• Sunday, December 22, 2024
businessday logo

BusinessDay

Fintechs to report crypto trades as regulators talk tough

Germany shuts down 47 crypto exchanges for hiding funds’ origin

Nigeria is tightening its grip on cryptocurrency transactions, instructing fintech companies to report all crypto trades to relevant authorities.

At least two fintechs have notified their customers of this new development. Sources close to the matter say it is connected to the recent freezing of 105 accounts across nine fintechs suspected of illegal activities like unauthorised forex dealings, money laundering, and terrorism financing.

The Economic and Financial Crimes Commission (EFCC) secured an interim court order on April 24, 2024, to freeze these accounts for 90 days while investigations continue.

After these freezes, several fintechs, including OPay, Moniepoint, PalmPay, and Kuda Bank, were asked to temporarily suspend the opening of new accounts pending the Central Bank of Nigeria’s evaluation of its Know Your Customer process.

The frozen accounts are part of a larger EFCC probe into 1,146 bank accounts suspected of manipulating the FX market through cryptocurrency platforms. The commission believes that the owners of some of these accounts exploited cryptocurrency platforms to manipulate the FX market.

Authorities are taking a hard line on crypto. In a recent notification, Moniepoint told customers that it would close the accounts of anyone engaged in crypto or other virtual assets transactions and share their details with relevant authorities.

Paga echoed this stance in an email to its customers: “As a Paga account holder, please ensure that your account is not used for crypto and virtual currency transactions. Paga accounts in violation of this regulation will be blocked,” it said.

At the Duale, Ovia, and Alex-Adedipe, TMT Business Law breakfast series 2024, on Thursday (May 2, 2024), Tosin Eniolorunda, founder and chief executive officer of Moniepoint, urged crypto Peer-to-Peer (P2P) participants to cease their activities due to its prohibition in the financial sector.

“If you are a peer-to-peer market player, you better stop it because it is prohibited in the financial sector, and you can get into trouble,” he warned.

His comments come amid recent moves by authorities in the fintech space. Eniolorunda linked the recent regulatory actions to the prevalence of fraud in fintech apps and stressed the renewed focus on KYC and Anti-Money Laundering (AML) for fintechs.

He alleged that some P2P crypto activities were a potential factor in the naira’s manipulation.

“This is a self-reflection of our industry. As you know, fintech apps are used for fraud. One of the things that led to the most recent announcement is that crypto players were manipulating the naira, especially with the P2P market,” he said.

According to him, some individuals exploit P2P platforms to pump and dump currencies, harming market liquidity. These activities, he argued, partly motivated the EFCC’s account freeze order.
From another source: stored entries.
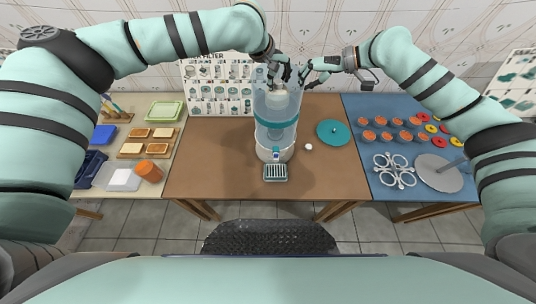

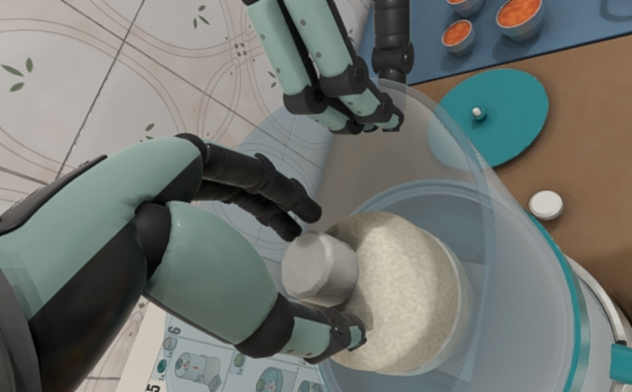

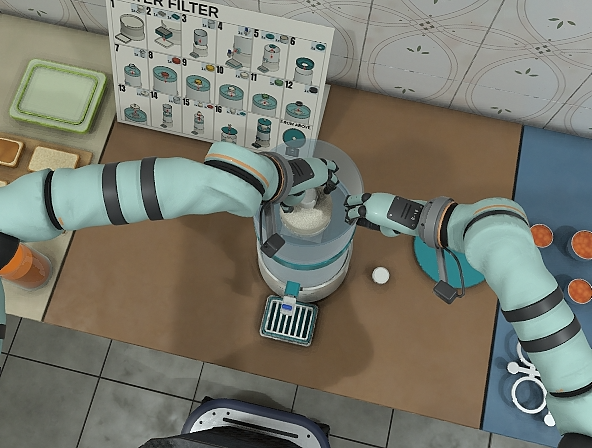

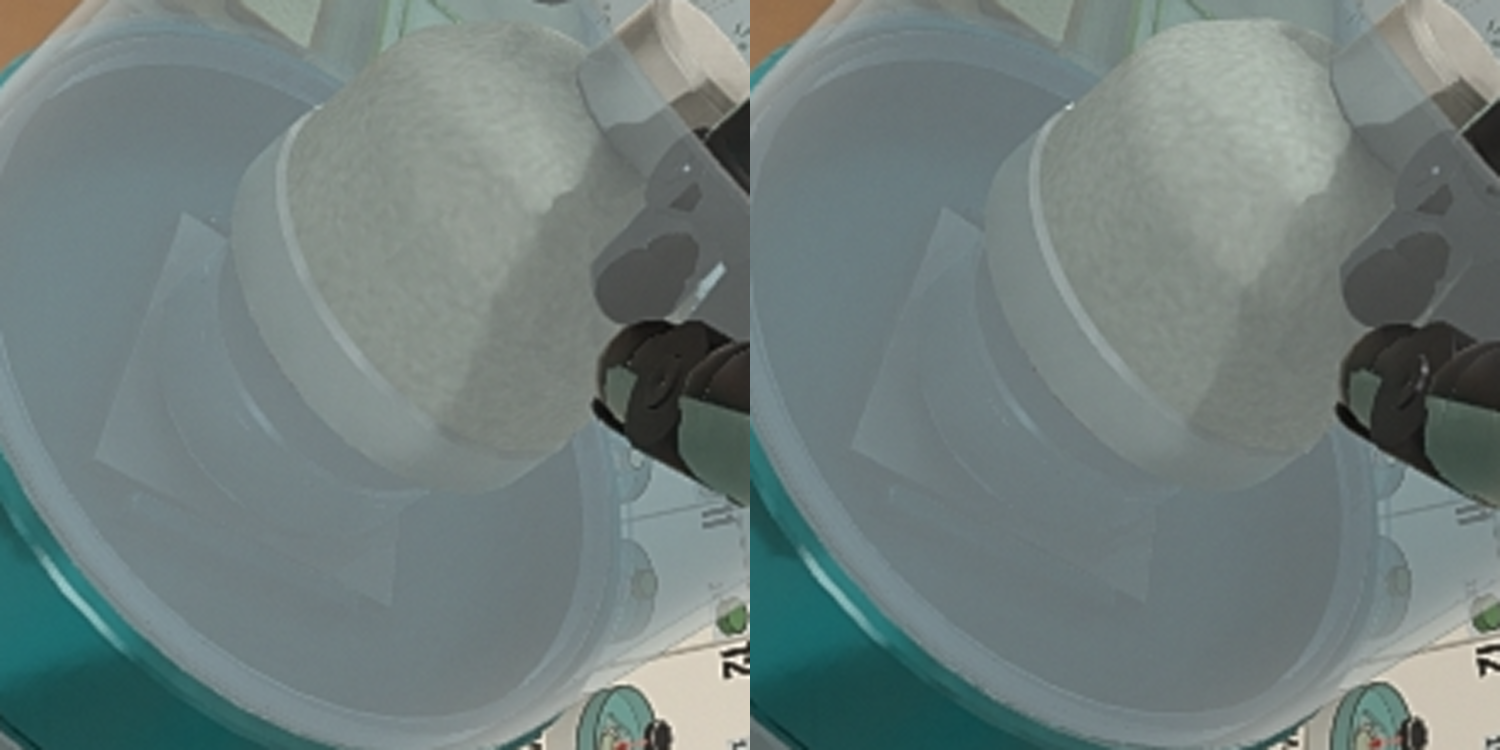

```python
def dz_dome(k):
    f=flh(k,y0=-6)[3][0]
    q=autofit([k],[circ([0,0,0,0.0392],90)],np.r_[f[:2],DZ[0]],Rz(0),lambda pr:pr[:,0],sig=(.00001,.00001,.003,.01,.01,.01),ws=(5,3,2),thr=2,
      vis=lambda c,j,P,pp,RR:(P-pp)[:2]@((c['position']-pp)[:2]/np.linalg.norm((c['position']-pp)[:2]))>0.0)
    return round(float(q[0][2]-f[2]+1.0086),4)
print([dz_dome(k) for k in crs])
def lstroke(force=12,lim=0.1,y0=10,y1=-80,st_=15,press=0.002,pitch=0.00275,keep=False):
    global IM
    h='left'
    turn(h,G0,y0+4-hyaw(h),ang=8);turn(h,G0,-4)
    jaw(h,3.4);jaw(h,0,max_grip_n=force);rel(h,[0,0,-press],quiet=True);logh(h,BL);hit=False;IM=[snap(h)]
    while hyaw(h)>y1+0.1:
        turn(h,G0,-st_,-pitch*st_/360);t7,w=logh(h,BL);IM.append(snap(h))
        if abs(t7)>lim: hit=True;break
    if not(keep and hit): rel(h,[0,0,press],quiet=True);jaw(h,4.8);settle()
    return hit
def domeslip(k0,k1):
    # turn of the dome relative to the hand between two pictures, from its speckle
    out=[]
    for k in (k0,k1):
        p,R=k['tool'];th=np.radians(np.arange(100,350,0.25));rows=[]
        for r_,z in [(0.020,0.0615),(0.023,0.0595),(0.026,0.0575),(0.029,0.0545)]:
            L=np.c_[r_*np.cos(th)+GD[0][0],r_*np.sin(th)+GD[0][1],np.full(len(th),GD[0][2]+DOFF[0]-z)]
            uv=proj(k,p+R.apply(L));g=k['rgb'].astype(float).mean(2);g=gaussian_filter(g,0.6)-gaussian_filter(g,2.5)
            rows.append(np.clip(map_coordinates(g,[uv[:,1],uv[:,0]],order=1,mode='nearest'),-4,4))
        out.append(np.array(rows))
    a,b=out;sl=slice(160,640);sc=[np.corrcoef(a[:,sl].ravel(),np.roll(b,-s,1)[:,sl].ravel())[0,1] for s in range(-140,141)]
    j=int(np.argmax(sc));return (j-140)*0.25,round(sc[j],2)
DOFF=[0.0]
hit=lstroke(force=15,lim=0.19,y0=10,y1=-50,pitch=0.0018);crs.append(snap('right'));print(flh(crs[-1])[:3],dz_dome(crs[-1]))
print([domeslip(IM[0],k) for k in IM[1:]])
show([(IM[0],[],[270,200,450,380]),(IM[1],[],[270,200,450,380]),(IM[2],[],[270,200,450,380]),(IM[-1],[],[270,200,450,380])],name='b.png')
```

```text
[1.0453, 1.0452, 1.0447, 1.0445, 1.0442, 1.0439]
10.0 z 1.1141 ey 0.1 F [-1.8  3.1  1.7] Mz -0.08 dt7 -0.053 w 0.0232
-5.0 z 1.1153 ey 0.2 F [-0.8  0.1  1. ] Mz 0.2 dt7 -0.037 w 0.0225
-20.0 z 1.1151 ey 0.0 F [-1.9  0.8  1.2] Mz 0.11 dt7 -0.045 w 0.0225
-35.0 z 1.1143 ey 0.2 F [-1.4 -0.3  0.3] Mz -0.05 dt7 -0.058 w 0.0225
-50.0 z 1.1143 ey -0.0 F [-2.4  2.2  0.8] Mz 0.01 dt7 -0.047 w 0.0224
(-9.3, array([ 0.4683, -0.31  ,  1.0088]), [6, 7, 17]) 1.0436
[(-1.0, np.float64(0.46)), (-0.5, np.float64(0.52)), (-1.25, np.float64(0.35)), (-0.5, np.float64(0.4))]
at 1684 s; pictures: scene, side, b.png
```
The Moniepoint boss stated that because opening fintech accounts is easy, authorities were worried that if they shut down the suspected accounts, the alleged criminals would quickly return to the fintechs and open new accounts, leading to the suspension of new account openings.

He said: “The fintech industry has grown rapidly, and a lot of it has focused on growth, and part of it also included the fact that we are not aware of some of the cost compliance, or the need for prudential as we were growing.”

Sources familiar with the situation informed BusinessDay that these directives are industry-wide and concern national security. They noted that some fintech operators recently met with the Office of the National Security Adviser, who emphasised the national interest behind its actions.

Another source explained that the fintechs that are already affected are working overtime to reverse the temporary ban on account opening.

This new directive is part of a broader government crackdown on crypto platforms, particularly Binance, which began in February 2024. The crackdown forced Binance to halt naira operations and led to the arrest of two executives who visited Nigeria for discussions with authorities.

Authorities blame crypto platforms for aiding currency speculations and fueling the rapid devaluation of the naira. Olayemi Cardoso, governor of the Central Bank of Nigeria (CBN), recently stated that $26 billion flowed through Binance Nigeria in a year from unidentified sources.